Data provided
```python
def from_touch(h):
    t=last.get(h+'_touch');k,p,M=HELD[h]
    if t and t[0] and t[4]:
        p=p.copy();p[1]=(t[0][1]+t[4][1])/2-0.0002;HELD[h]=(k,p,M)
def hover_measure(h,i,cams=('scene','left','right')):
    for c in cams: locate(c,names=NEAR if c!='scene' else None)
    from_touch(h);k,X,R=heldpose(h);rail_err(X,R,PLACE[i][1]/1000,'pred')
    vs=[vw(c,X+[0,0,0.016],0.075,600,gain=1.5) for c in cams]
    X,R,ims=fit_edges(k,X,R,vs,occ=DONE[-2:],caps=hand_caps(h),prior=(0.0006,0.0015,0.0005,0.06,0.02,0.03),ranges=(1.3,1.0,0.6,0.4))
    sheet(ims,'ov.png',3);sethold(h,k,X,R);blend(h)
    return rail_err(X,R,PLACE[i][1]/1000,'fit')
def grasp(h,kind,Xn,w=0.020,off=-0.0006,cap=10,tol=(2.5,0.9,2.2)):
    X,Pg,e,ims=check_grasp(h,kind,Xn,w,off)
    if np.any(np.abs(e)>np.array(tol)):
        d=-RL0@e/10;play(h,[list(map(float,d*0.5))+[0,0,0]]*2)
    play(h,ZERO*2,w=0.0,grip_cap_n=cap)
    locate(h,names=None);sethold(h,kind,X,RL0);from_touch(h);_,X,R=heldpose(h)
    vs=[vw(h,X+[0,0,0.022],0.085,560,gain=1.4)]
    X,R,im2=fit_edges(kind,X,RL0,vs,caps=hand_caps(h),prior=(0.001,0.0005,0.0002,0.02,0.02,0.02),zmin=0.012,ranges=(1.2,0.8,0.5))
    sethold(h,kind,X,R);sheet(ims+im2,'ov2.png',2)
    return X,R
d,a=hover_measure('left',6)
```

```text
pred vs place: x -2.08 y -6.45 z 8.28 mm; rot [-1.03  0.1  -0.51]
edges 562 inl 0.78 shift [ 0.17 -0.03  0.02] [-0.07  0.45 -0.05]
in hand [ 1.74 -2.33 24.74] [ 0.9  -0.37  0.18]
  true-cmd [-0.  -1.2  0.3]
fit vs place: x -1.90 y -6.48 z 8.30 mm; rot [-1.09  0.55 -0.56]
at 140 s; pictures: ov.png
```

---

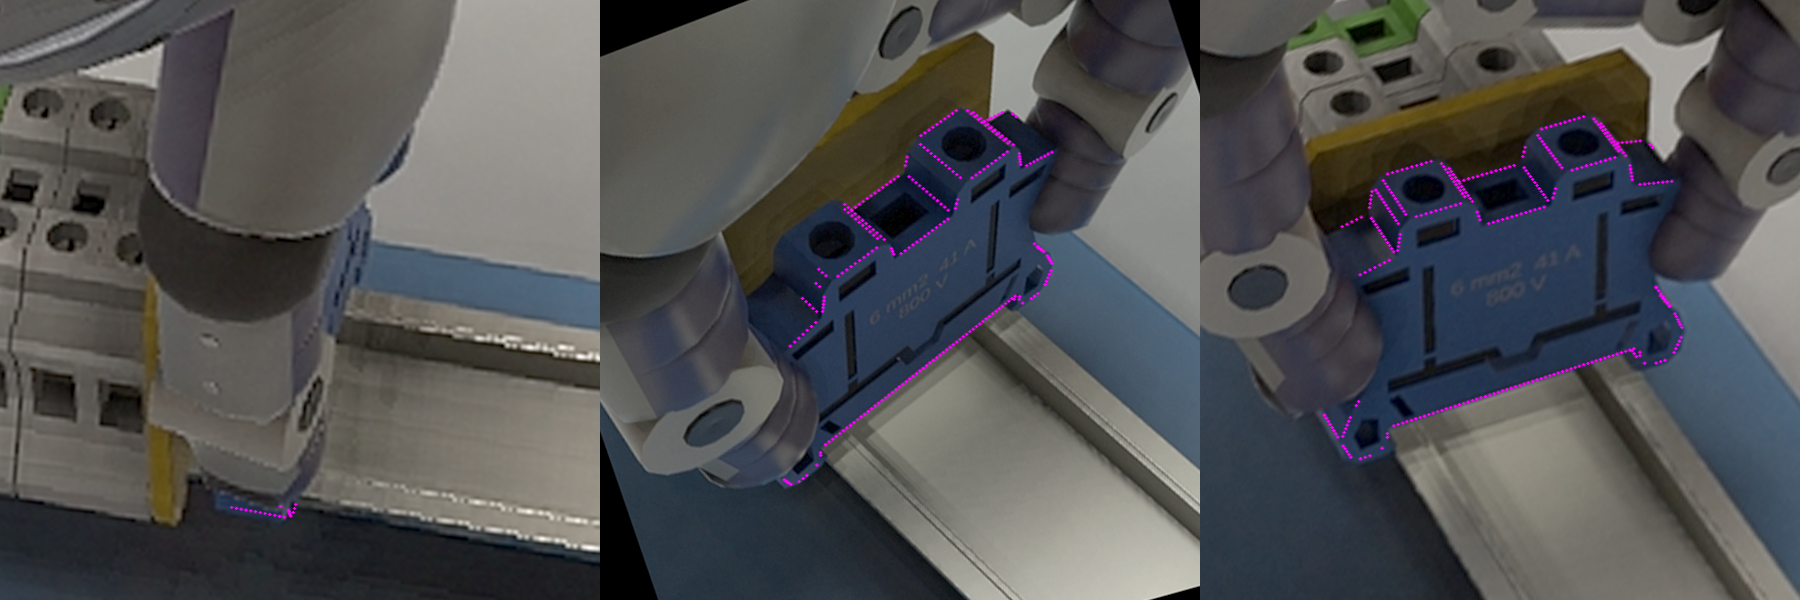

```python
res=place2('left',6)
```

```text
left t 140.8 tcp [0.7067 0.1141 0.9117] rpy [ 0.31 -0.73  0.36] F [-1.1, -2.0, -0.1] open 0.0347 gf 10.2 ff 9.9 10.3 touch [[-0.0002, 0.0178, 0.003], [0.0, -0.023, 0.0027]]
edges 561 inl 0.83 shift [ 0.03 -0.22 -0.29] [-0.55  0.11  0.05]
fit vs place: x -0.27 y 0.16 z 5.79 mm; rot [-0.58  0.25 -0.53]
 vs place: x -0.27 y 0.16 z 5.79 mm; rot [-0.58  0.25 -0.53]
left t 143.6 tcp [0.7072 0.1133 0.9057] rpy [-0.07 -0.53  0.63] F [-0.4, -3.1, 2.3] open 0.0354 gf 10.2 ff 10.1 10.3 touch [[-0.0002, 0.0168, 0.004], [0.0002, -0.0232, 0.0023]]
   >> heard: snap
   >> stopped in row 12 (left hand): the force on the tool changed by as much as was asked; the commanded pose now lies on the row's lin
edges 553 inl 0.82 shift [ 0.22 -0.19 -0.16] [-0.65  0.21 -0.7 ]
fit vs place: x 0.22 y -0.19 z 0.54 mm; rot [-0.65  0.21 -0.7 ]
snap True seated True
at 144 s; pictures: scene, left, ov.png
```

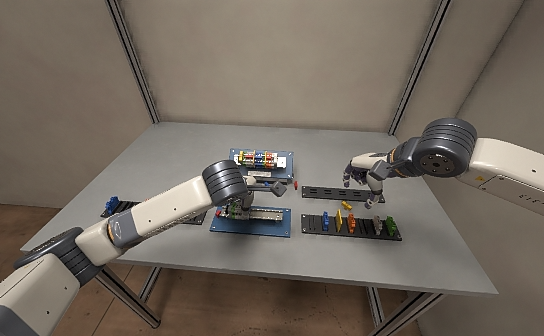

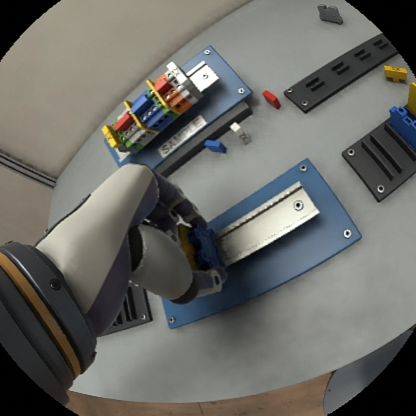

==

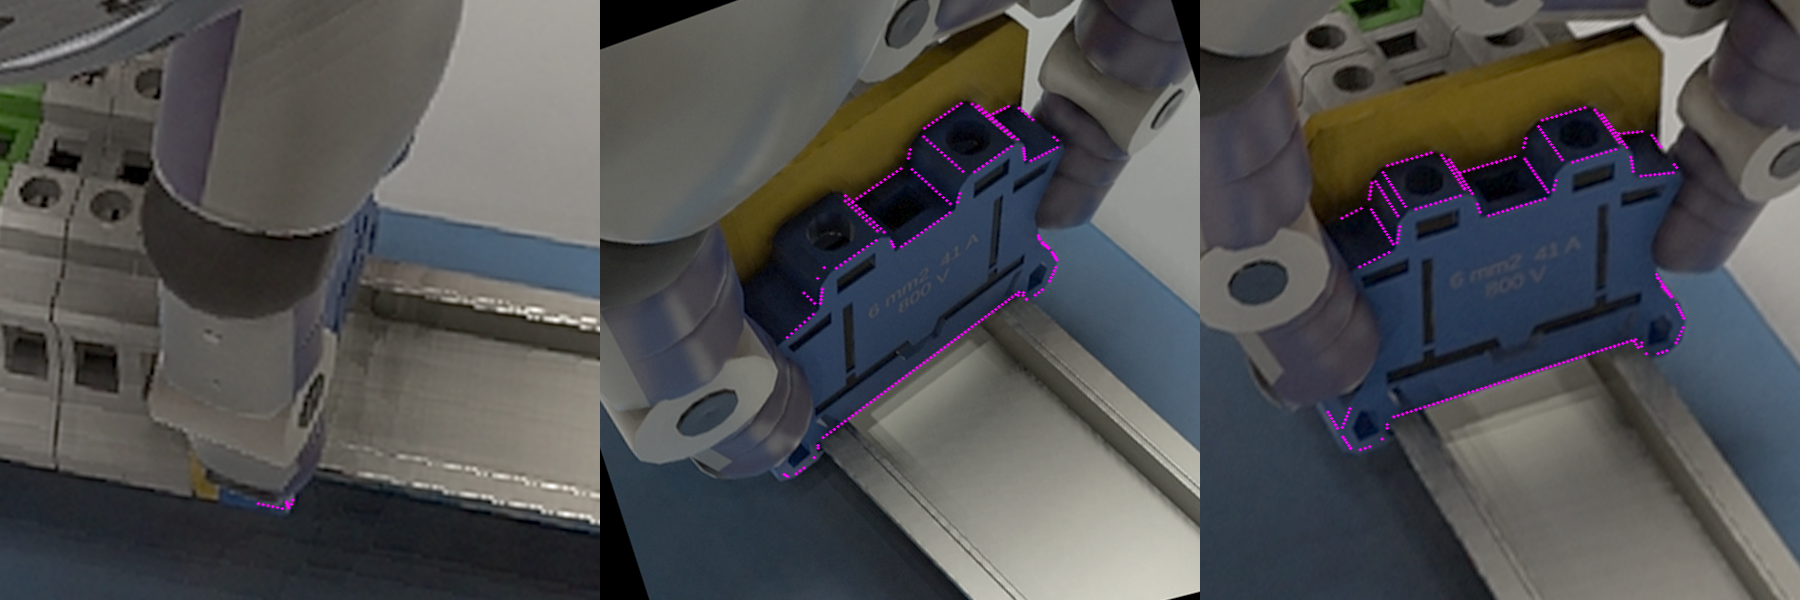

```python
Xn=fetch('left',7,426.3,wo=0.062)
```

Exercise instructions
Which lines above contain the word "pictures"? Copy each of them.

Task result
at 140 s; pictures: ov.png
at 144 s; pictures: scene, left, ov.png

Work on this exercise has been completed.